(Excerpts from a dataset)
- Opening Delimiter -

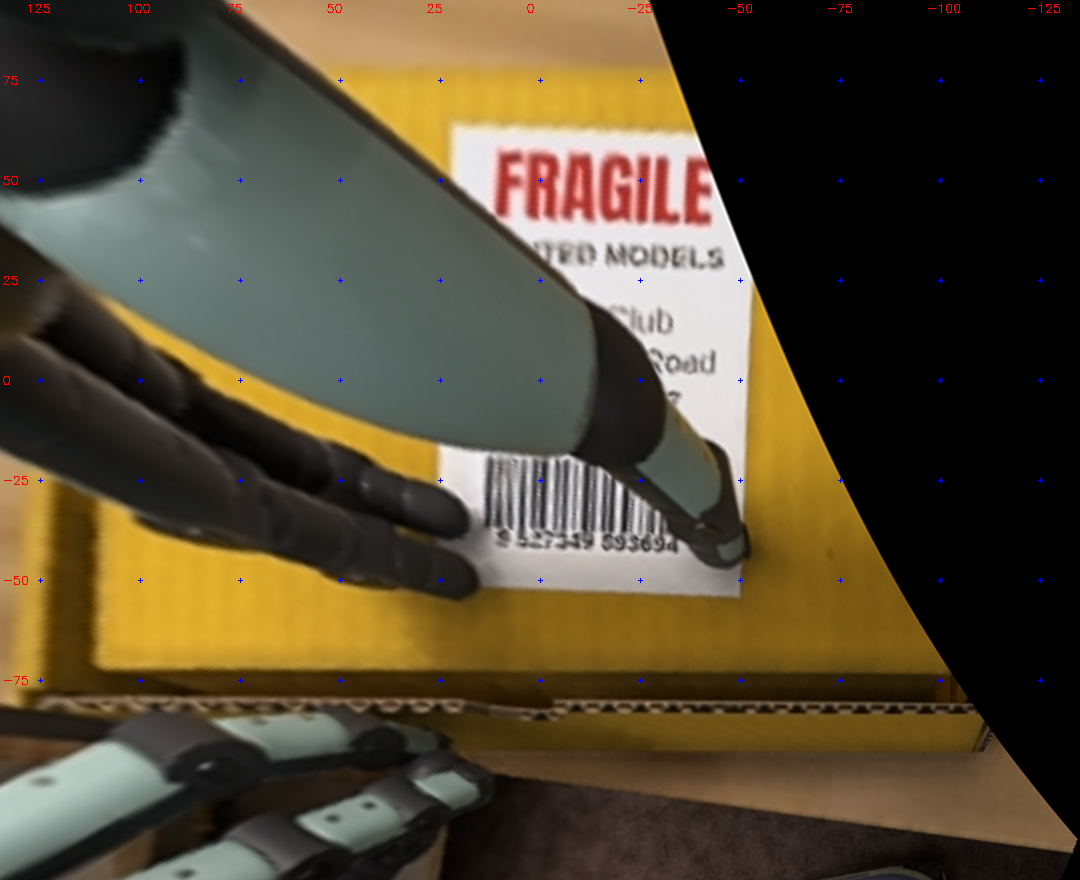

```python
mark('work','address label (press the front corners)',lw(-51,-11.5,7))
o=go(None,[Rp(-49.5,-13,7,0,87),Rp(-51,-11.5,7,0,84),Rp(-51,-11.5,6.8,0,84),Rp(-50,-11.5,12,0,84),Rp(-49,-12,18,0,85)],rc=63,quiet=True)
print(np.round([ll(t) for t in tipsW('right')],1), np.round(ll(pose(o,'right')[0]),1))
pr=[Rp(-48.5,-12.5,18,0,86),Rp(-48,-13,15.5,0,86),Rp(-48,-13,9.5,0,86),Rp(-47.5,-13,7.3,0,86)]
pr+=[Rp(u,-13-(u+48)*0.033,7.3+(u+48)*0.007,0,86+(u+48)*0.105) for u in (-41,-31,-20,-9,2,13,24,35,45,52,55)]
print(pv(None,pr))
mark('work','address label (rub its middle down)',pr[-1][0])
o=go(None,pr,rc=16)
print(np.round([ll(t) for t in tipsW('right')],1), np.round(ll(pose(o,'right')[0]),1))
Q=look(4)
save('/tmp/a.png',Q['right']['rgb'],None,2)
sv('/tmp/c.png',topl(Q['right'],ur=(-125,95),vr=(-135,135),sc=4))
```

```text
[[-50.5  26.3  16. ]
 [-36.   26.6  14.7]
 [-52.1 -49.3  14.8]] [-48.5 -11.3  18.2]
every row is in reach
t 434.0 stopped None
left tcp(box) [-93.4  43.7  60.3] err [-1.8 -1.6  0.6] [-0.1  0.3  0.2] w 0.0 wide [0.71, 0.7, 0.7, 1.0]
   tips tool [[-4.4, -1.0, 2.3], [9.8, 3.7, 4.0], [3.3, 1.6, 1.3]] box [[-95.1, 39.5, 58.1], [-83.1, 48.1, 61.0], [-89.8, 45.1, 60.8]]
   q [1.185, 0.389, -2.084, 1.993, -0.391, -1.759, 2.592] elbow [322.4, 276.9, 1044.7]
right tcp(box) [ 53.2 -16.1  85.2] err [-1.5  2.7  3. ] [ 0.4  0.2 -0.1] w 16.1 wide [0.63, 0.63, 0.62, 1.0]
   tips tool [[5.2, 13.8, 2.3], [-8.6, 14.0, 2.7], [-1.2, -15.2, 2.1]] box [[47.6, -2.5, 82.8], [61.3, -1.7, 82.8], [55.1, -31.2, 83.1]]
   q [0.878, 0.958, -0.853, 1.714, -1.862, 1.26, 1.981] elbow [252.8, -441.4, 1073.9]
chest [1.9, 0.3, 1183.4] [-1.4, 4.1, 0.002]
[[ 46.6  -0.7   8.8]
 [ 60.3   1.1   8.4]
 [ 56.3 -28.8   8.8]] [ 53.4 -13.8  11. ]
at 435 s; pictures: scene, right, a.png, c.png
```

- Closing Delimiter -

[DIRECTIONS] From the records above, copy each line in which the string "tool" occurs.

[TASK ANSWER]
   tips tool [[-4.4, -1.0, 2.3], [9.8, 3.7, 4.0], [3.3, 1.6, 1.3]] box [[-95.1, 39.5, 58.1], [-83.1, 48.1, 61.0], [-89.8, 45.1, 60.8]]
   tips tool [[5.2, 13.8, 2.3], [-8.6, 14.0, 2.7], [-1.2, -15.2, 2.1]] box [[47.6, -2.5, 82.8], [61.3, -1.7, 82.8], [55.1, -31.2, 83.1]]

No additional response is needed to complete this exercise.